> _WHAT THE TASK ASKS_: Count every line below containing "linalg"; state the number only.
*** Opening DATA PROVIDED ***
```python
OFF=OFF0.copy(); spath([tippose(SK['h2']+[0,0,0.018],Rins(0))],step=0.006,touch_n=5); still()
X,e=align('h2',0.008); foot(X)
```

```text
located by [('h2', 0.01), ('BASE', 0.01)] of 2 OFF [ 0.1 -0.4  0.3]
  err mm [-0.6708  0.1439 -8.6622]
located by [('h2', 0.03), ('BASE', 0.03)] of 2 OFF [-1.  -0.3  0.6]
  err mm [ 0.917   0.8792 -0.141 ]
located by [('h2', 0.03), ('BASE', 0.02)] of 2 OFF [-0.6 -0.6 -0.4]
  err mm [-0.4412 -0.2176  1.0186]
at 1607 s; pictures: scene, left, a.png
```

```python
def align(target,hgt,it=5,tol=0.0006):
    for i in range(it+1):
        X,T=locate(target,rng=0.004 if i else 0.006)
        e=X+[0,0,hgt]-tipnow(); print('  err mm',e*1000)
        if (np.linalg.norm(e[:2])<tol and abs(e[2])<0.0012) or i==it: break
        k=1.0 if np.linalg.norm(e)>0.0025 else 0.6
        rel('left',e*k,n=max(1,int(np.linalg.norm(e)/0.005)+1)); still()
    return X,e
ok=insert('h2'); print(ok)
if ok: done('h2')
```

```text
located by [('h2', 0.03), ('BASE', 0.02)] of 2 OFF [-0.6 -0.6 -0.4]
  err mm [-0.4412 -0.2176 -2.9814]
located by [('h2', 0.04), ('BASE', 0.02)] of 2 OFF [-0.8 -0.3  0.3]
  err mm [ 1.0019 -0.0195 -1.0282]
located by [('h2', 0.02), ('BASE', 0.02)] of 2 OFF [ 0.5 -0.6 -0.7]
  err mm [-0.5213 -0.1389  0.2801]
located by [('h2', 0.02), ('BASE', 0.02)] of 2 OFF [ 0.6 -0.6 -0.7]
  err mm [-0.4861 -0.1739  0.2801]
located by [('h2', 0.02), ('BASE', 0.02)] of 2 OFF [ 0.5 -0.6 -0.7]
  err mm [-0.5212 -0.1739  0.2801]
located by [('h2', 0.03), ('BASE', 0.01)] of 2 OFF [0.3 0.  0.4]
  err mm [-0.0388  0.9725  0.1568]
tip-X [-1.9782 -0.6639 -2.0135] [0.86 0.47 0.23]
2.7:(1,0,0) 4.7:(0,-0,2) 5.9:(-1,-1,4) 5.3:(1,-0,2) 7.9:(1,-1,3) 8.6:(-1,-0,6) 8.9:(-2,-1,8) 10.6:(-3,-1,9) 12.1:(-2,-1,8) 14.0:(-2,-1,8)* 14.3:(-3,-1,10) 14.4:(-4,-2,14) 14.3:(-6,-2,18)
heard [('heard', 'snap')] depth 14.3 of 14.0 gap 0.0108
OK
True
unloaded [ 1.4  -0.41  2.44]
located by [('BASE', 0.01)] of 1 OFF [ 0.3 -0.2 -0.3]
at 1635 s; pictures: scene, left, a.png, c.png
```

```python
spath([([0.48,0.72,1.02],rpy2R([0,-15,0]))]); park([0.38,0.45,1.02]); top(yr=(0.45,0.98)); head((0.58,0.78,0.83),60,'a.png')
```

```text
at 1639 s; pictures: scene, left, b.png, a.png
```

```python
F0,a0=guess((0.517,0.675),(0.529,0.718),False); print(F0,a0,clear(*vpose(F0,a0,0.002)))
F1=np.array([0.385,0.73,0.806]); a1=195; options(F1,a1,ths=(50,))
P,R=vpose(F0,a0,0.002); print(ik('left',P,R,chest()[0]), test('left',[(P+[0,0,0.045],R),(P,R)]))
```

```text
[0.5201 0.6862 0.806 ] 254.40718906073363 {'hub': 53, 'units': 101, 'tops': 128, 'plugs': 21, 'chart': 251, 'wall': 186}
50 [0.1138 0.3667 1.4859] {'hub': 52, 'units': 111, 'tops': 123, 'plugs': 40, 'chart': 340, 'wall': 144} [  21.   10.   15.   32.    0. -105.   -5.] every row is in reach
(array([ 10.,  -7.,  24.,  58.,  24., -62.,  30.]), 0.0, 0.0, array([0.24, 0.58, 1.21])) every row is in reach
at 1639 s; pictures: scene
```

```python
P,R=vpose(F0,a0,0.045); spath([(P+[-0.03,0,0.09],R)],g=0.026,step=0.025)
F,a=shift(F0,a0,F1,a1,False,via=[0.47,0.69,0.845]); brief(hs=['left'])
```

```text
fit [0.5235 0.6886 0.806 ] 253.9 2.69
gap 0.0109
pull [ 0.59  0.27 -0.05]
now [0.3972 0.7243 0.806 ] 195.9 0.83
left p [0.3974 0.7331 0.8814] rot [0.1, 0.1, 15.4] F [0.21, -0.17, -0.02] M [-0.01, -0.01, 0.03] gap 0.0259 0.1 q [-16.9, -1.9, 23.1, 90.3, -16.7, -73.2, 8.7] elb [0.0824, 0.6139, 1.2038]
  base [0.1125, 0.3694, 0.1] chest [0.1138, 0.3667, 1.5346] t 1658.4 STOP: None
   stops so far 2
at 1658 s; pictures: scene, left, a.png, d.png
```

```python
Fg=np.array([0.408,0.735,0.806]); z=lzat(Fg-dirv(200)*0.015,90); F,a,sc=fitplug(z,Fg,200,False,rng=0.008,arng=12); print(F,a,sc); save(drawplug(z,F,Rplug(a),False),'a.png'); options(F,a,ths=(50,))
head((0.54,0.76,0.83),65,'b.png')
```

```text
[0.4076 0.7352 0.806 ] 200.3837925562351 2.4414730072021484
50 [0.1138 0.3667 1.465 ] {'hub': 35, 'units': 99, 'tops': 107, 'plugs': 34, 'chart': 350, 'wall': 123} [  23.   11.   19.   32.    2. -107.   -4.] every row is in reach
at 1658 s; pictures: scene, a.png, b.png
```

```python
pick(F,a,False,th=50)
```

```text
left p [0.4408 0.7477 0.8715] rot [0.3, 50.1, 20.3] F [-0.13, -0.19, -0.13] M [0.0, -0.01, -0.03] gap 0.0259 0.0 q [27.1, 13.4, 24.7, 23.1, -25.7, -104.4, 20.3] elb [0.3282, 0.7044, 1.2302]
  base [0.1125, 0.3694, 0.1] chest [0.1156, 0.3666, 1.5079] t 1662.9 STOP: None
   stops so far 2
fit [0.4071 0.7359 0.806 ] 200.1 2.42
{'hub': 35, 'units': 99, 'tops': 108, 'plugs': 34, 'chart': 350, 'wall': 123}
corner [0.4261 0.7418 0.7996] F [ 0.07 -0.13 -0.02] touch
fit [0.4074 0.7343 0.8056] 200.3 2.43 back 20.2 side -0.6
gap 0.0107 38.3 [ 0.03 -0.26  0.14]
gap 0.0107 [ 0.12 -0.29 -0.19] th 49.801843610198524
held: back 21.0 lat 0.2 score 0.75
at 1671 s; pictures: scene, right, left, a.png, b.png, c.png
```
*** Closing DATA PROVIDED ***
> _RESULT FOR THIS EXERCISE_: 3